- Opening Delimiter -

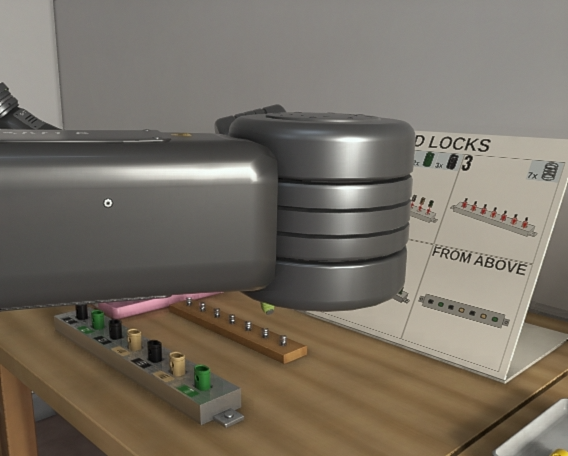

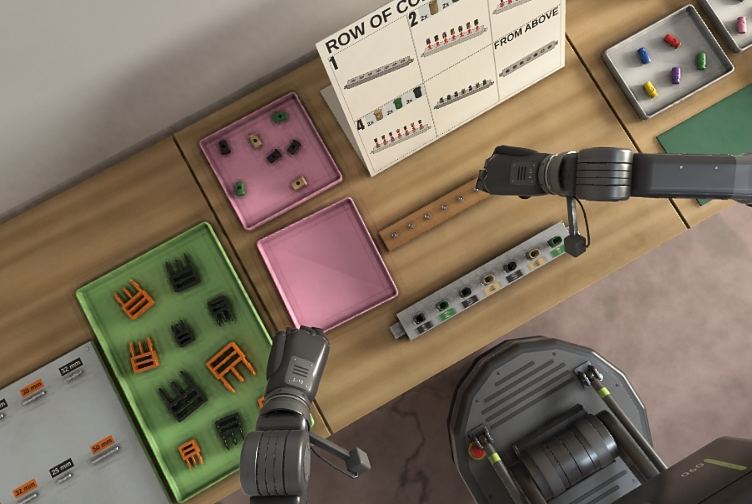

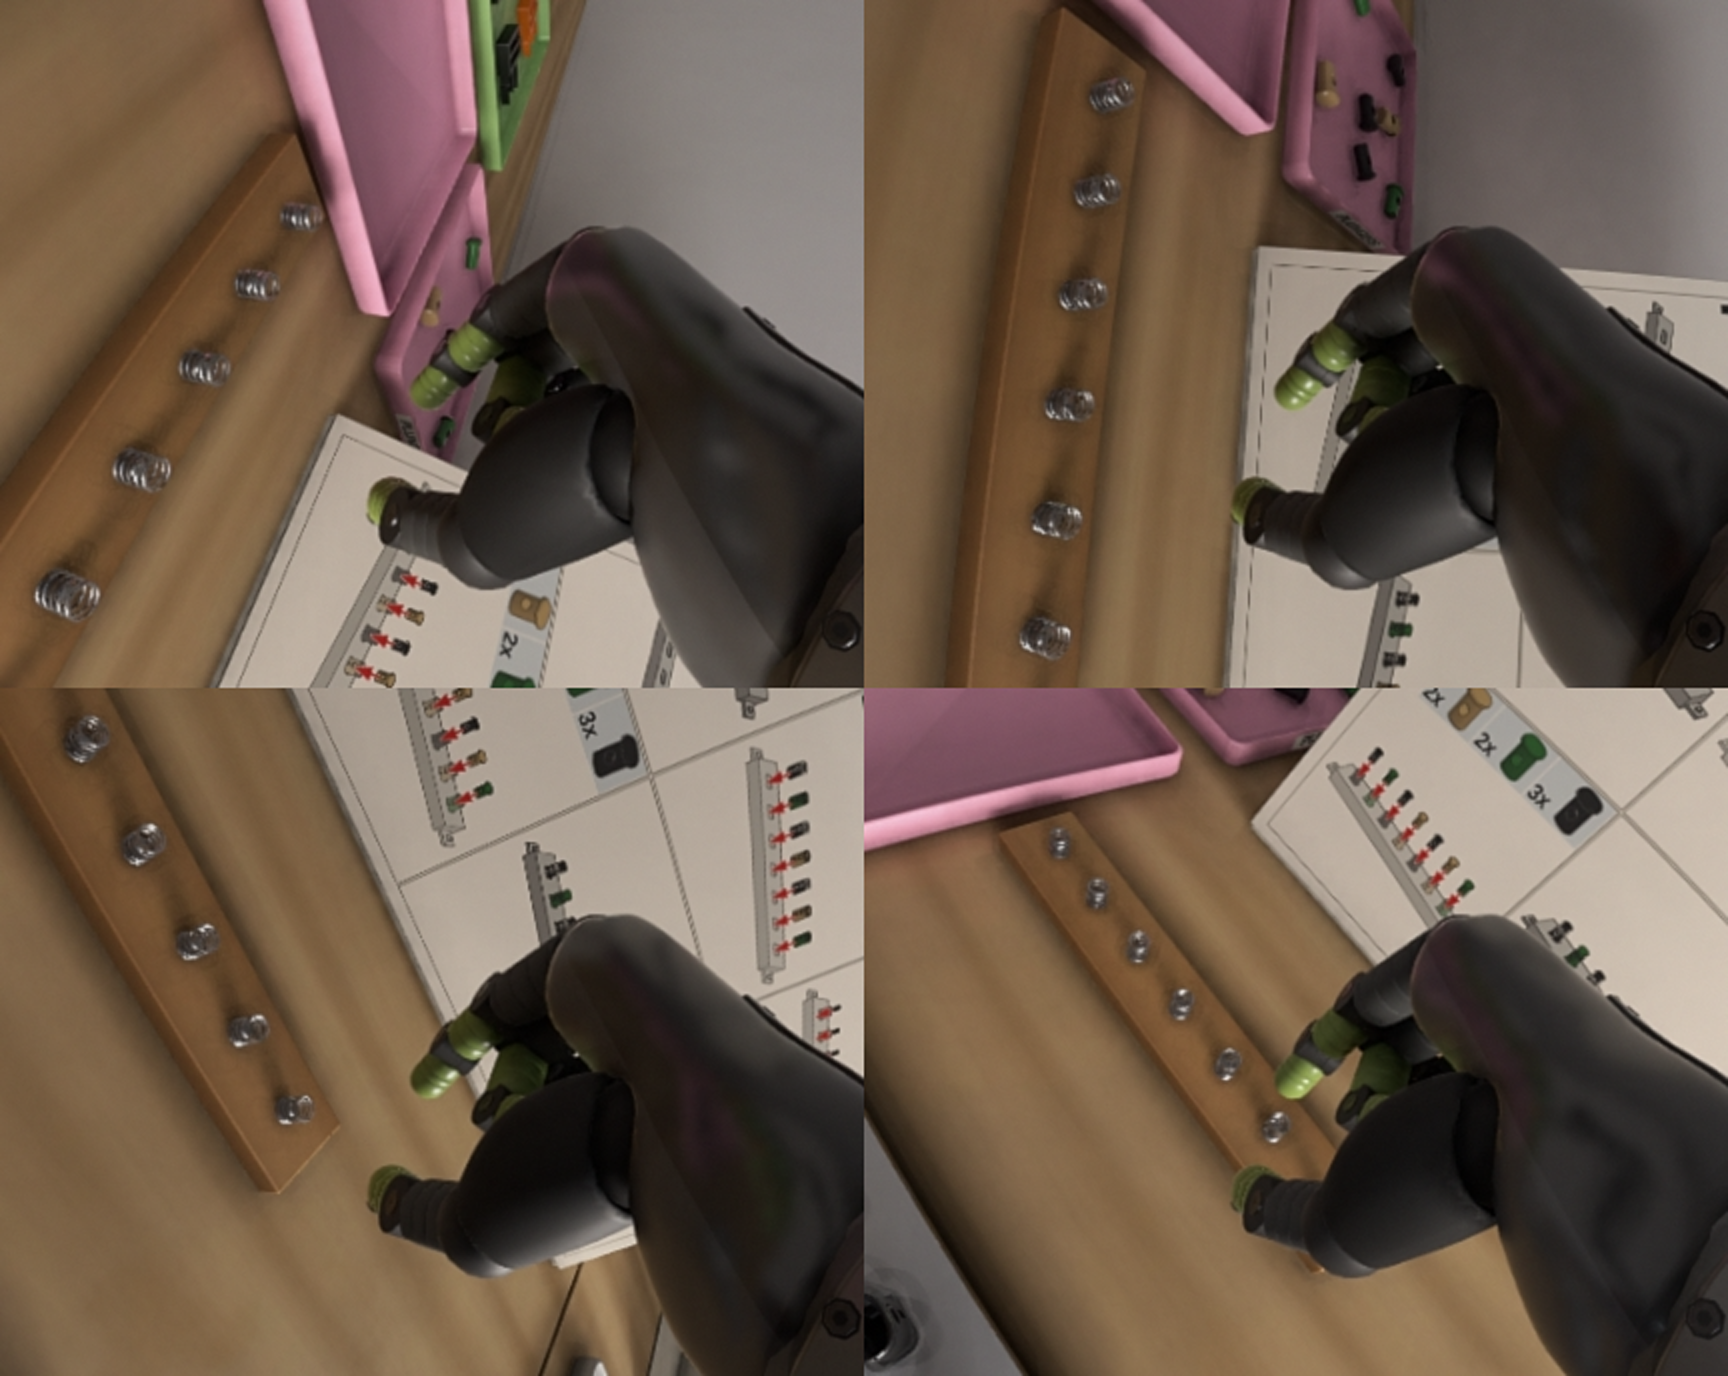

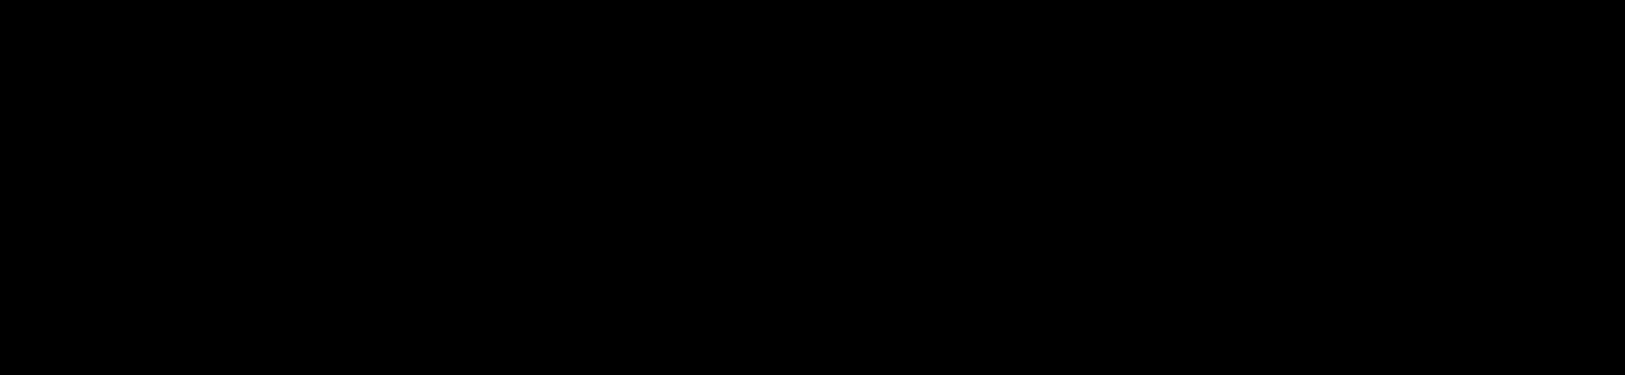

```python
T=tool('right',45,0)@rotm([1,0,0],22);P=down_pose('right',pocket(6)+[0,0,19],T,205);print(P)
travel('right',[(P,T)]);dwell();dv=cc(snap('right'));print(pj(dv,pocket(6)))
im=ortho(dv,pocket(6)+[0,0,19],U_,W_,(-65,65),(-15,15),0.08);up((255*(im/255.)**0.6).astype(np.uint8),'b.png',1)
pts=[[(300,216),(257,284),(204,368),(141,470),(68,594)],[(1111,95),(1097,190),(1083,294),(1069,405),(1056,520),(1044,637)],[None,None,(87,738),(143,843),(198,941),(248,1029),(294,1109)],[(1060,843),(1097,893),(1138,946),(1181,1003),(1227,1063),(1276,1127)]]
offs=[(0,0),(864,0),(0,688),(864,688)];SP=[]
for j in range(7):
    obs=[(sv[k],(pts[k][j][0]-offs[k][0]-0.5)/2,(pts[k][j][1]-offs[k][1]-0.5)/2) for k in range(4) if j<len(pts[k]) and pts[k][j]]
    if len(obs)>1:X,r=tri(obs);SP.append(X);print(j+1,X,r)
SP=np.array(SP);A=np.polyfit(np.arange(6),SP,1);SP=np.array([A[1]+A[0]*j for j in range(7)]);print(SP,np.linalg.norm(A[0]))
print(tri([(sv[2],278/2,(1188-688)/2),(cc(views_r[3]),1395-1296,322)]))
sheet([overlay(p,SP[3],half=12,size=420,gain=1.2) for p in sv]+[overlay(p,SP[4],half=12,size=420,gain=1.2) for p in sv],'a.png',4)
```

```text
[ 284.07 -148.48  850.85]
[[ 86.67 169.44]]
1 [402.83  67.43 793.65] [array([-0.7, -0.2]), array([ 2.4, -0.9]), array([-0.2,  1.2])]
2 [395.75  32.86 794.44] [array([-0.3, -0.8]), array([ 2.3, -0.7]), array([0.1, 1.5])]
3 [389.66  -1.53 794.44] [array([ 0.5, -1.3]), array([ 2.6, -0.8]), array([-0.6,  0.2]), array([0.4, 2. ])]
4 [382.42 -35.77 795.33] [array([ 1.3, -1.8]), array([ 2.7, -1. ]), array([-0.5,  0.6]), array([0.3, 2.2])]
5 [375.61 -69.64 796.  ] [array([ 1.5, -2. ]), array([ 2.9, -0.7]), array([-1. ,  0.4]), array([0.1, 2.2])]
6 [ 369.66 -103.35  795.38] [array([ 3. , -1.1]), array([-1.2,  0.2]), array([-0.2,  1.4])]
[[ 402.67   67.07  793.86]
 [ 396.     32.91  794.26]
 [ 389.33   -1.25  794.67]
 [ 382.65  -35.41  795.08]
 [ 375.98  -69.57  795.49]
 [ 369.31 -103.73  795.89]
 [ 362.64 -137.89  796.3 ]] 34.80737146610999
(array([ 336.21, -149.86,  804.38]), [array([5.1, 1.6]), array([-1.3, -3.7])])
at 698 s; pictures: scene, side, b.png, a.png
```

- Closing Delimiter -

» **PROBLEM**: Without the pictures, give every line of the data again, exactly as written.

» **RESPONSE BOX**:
```python
T=tool('right',45,0)@rotm([1,0,0],22);P=down_pose('right',pocket(6)+[0,0,19],T,205);print(P)
travel('right',[(P,T)]);dwell();dv=cc(snap('right'));print(pj(dv,pocket(6)))
im=ortho(dv,pocket(6)+[0,0,19],U_,W_,(-65,65),(-15,15),0.08);up((255*(im/255.)**0.6).astype(np.uint8),'b.png',1)
pts=[[(300,216),(257,284),(204,368),(141,470),(68,594)],[(1111,95),(1097,190),(1083,294),(1069,405),(1056,520),(1044,637)],[None,None,(87,738),(143,843),(198,941),(248,1029),(294,1109)],[(1060,843),(1097,893),(1138,946),(1181,1003),(1227,1063),(1276,1127)]]
offs=[(0,0),(864,0),(0,688),(864,688)];SP=[]
for j in range(7):
    obs=[(sv[k],(pts[k][j][0]-offs[k][0]-0.5)/2,(pts[k][j][1]-offs[k][1]-0.5)/2) for k in range(4) if j<len(pts[k]) and pts[k][j]]
    if len(obs)>1:X,r=tri(obs);SP.append(X);print(j+1,X,r)
SP=np.array(SP);A=np.polyfit(np.arange(6),SP,1);SP=np.array([A[1]+A[0]*j for j in range(7)]);print(SP,np.linalg.norm(A[0]))
print(tri([(sv[2],278/2,(1188-688)/2),(cc(views_r[3]),1395-1296,322)]))
sheet([overlay(p,SP[3],half=12,size=420,gain=1.2) for p in sv]+[overlay(p,SP[4],half=12,size=420,gain=1.2) for p in sv],'a.png',4)
```

```text
[ 284.07 -148.48  850.85]
[[ 86.67 169.44]]
1 [402.83  67.43 793.65] [array([-0.7, -0.2]), array([ 2.4, -0.9]), array([-0.2,  1.2])]
2 [395.75  32.86 794.44] [array([-0.3, -0.8]), array([ 2.3, -0.7]), array([0.1, 1.5])]
3 [389.66  -1.53 794.44] [array([ 0.5, -1.3]), array([ 2.6, -0.8]), array([-0.6,  0.2]), array([0.4, 2. ])]
4 [382.42 -35.77 795.33] [array([ 1.3, -1.8]), array([ 2.7, -1. ]), array([-0.5,  0.6]), array([0.3, 2.2])]
5 [375.61 -69.64 796.  ] [array([ 1.5, -2. ]), array([ 2.9, -0.7]), array([-1. ,  0.4]), array([0.1, 2.2])]
6 [ 369.66 -103.35  795.38] [array([ 3. , -1.1]), array([-1.2,  0.2]), array([-0.2,  1.4])]
[[ 402.67   67.07  793.86]
 [ 396.     32.91  794.26]
 [ 389.33   -1.25  794.67]
 [ 382.65  -35.41  795.08]
 [ 375.98  -69.57  795.49]
 [ 369.31 -103.73  795.89]
 [ 362.64 -137.89  796.3 ]] 34.80737146610999
(array([ 336.21, -149.86,  804.38]), [array([5.1, 1.6]), array([-1.3, -3.7])])
at 698 s; pictures: scene, side, b.png, a.png
```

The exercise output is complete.